Higgins then moved on to the report, suggesting that it would remind people of the enormous greed and corruption of a tiny elite. As Fianna Fáil TDs shifted uneasily in their seats, there was a rare moment of agreement between Gilmore and the Socialist Party TD. “Deputy Higgins is correct in stating that the matters the tribunal was asked to investigate are not unrelated to the difficulties this country faces today.”

Gilmore referred to “a financial institution which was the piggy bank for the property bubble that brought the country to its knees”.

Then it was back to the household charge and the inevitable collapse of the brief Gilmore-Higgins détente.

Gilmore claimed that following Higgins’s advice would mean the country running out of money.
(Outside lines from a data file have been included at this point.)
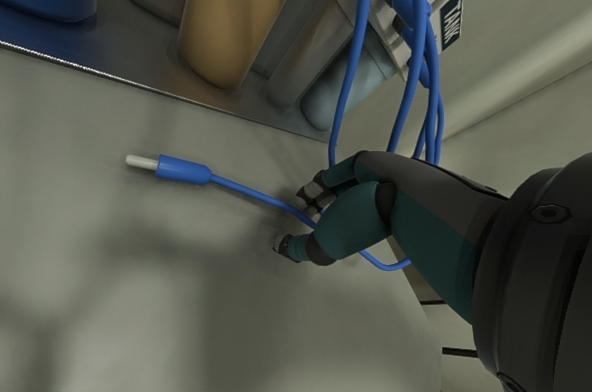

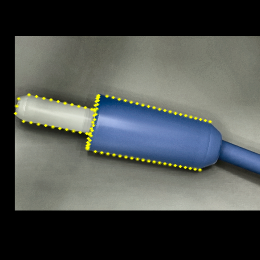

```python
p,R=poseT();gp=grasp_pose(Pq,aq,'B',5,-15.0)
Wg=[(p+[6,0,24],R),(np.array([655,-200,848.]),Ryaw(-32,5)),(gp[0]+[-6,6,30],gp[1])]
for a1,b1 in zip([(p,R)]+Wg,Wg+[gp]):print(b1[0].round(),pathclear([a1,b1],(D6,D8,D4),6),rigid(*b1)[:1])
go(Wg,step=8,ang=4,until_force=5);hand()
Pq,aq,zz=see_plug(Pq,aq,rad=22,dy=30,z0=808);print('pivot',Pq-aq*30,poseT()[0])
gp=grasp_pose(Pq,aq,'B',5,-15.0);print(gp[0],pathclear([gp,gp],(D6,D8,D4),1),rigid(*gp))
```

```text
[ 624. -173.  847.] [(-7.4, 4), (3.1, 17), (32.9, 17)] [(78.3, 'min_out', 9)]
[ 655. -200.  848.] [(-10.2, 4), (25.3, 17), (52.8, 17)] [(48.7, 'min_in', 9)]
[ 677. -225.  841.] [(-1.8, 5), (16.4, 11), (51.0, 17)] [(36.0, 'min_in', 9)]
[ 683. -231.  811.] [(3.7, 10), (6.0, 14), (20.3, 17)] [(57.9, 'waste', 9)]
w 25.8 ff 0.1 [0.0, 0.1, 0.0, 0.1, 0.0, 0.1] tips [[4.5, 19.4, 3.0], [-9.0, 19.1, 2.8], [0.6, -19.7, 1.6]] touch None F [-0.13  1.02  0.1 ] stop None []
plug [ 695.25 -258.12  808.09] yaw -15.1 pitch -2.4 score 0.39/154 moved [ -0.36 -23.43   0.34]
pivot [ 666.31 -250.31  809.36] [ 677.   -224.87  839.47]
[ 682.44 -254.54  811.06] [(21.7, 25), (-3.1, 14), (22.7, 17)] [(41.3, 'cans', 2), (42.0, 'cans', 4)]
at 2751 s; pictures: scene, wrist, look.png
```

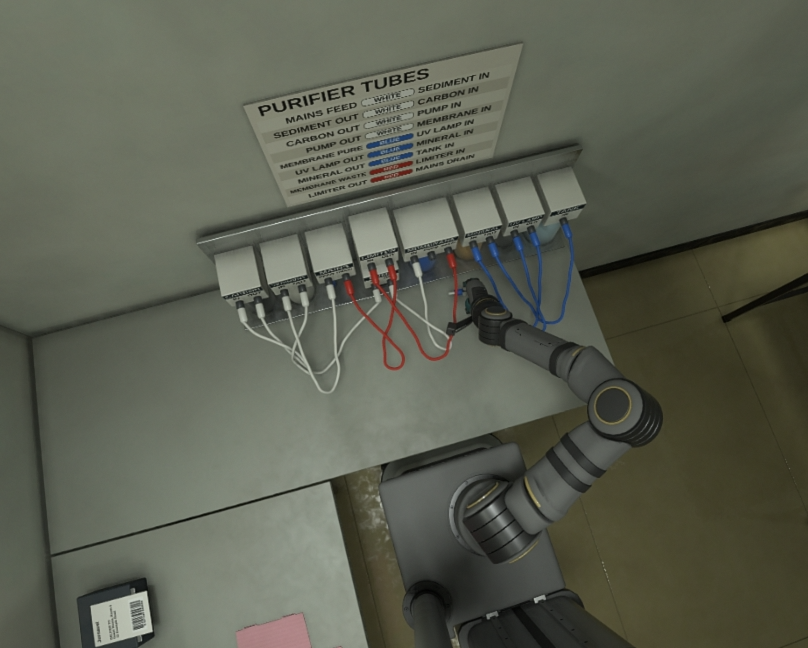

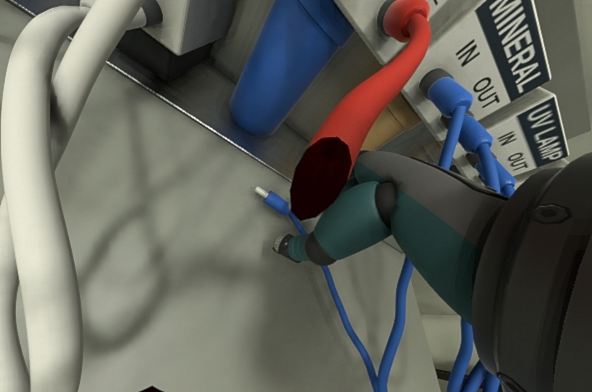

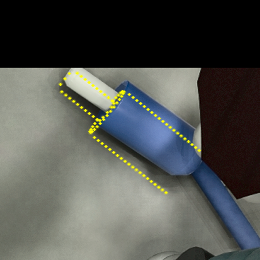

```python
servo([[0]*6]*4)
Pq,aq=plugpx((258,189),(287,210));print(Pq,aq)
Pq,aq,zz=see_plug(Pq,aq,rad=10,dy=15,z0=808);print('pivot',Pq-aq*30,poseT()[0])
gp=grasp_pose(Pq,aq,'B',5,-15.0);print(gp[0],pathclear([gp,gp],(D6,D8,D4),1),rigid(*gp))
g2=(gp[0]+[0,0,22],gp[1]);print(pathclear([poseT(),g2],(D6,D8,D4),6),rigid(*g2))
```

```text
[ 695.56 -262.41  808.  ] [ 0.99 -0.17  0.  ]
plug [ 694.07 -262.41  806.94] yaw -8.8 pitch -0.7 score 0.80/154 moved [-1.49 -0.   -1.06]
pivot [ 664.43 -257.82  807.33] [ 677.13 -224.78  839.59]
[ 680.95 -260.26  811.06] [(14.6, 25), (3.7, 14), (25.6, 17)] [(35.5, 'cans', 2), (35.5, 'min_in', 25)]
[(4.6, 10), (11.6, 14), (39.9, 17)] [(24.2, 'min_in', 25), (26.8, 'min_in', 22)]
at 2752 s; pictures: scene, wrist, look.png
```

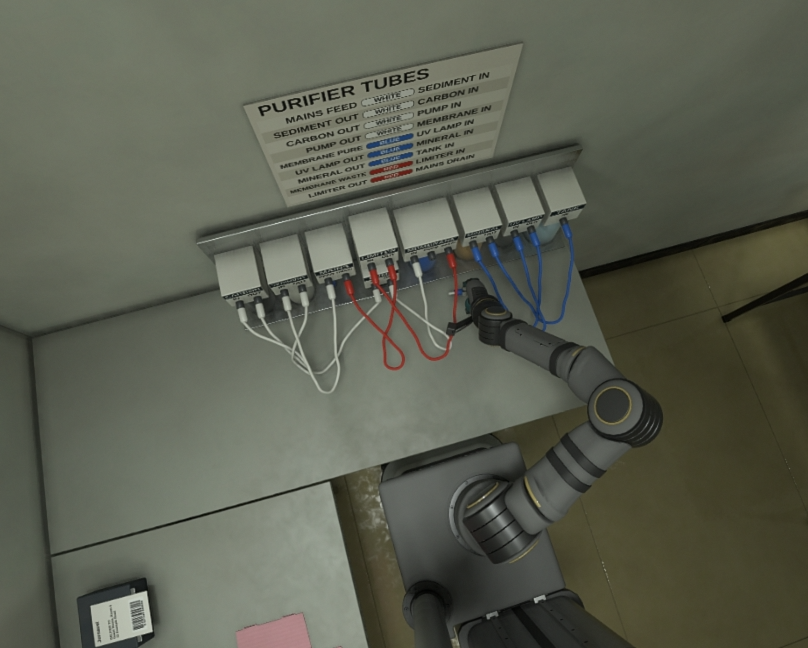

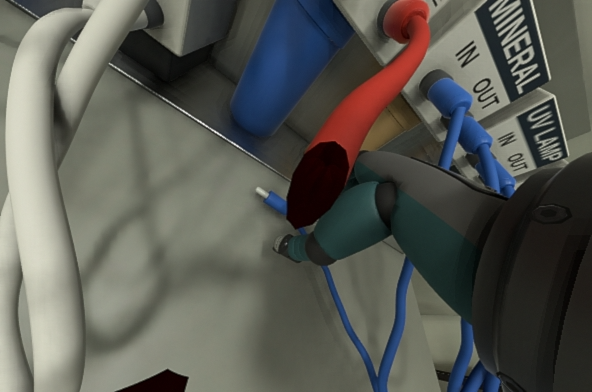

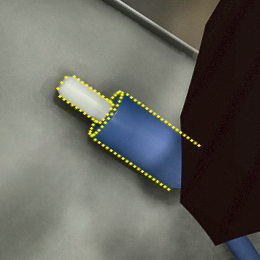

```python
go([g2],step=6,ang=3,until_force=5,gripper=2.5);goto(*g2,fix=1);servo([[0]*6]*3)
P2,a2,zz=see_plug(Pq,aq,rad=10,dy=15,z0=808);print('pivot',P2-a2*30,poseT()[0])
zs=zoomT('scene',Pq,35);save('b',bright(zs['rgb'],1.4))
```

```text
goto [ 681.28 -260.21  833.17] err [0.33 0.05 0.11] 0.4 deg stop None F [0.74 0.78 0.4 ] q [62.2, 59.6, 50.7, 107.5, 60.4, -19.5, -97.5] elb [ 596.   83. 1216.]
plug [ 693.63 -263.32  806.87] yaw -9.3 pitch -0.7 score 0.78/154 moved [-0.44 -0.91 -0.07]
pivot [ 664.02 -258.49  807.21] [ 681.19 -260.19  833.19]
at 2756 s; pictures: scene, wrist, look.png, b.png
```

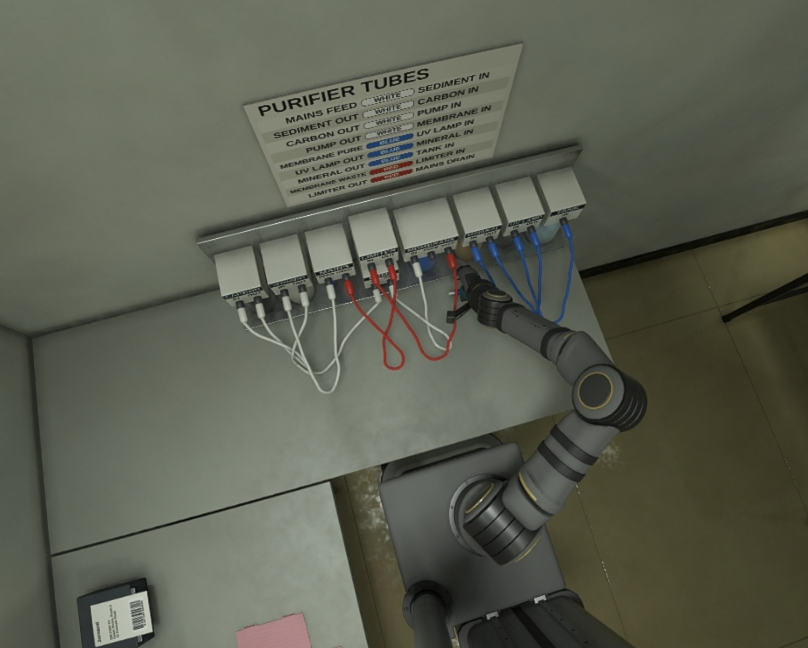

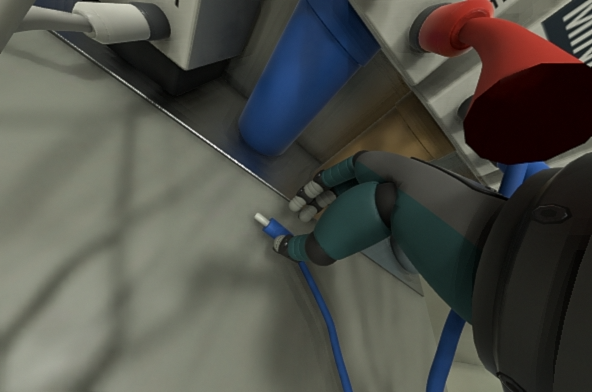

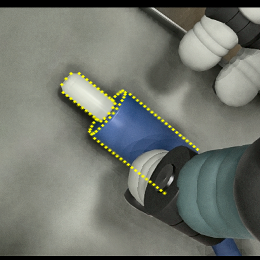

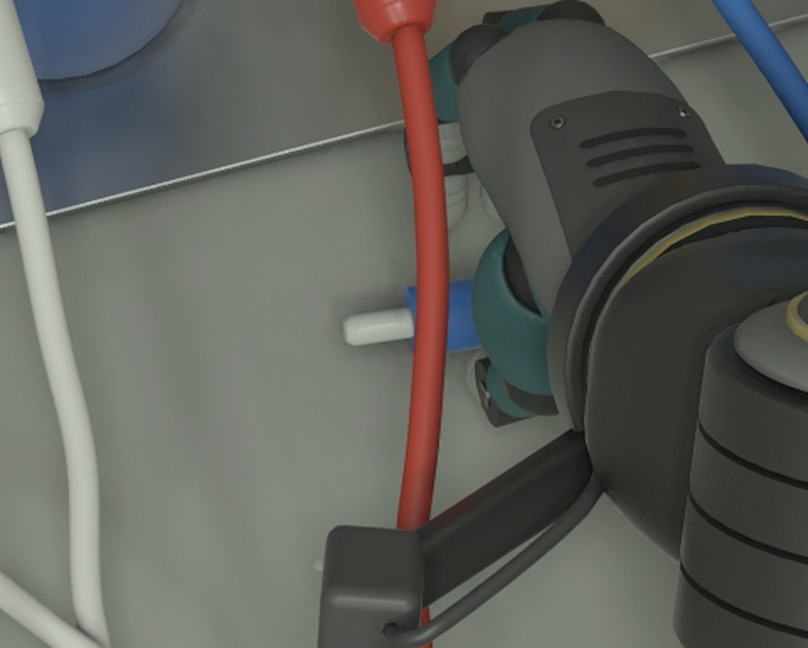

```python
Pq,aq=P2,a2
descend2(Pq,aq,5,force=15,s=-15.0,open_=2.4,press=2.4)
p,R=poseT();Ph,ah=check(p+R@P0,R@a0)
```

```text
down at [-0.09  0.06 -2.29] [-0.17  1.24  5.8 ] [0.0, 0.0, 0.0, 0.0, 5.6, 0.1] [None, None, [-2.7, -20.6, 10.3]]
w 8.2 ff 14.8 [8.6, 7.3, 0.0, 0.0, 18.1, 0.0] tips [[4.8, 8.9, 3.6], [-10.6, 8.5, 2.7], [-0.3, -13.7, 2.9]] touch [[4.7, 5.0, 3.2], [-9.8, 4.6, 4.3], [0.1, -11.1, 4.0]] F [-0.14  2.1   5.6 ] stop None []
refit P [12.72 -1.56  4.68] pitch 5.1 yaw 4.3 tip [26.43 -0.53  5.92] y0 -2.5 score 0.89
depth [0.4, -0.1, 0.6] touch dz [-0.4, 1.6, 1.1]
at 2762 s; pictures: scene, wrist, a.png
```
He recalled the influence of the militant left on British politics.

“The only occasion on which the deputy’s people ran anything was in the 1980s, when they ran the city of Liverpool,” thundered Gilmore. “The city ran out of money.” One Friday afternoon, he added, when there was no money to pay the wages of the gravediggers, the road workers and other employees, “the deputy’s people were obliged to hire taxis to deliver P45s to those individuals”. Higgins observed: “The Tánaiste should take the advice he offered to others two weeks ago and take his head out of the archives.” Gilmore shot back that he had another link for Higgins in respect of a matter not unconnected to the tribunal.

“His people in Liverpool were also subsequently found to be corrupt.” Higgins observed that the Tánaiste’s “desperation” had gone too far.

Entering the fray, People before Profit TD Richard Boyd Barrett asked: “What about the Tánaiste’s people in the former Soviet Union?” Independent TD Michael Healy-Rae outlined a scenario whereby Ministers and TDs would be looking skywards because of the theft of scrap and precious metals.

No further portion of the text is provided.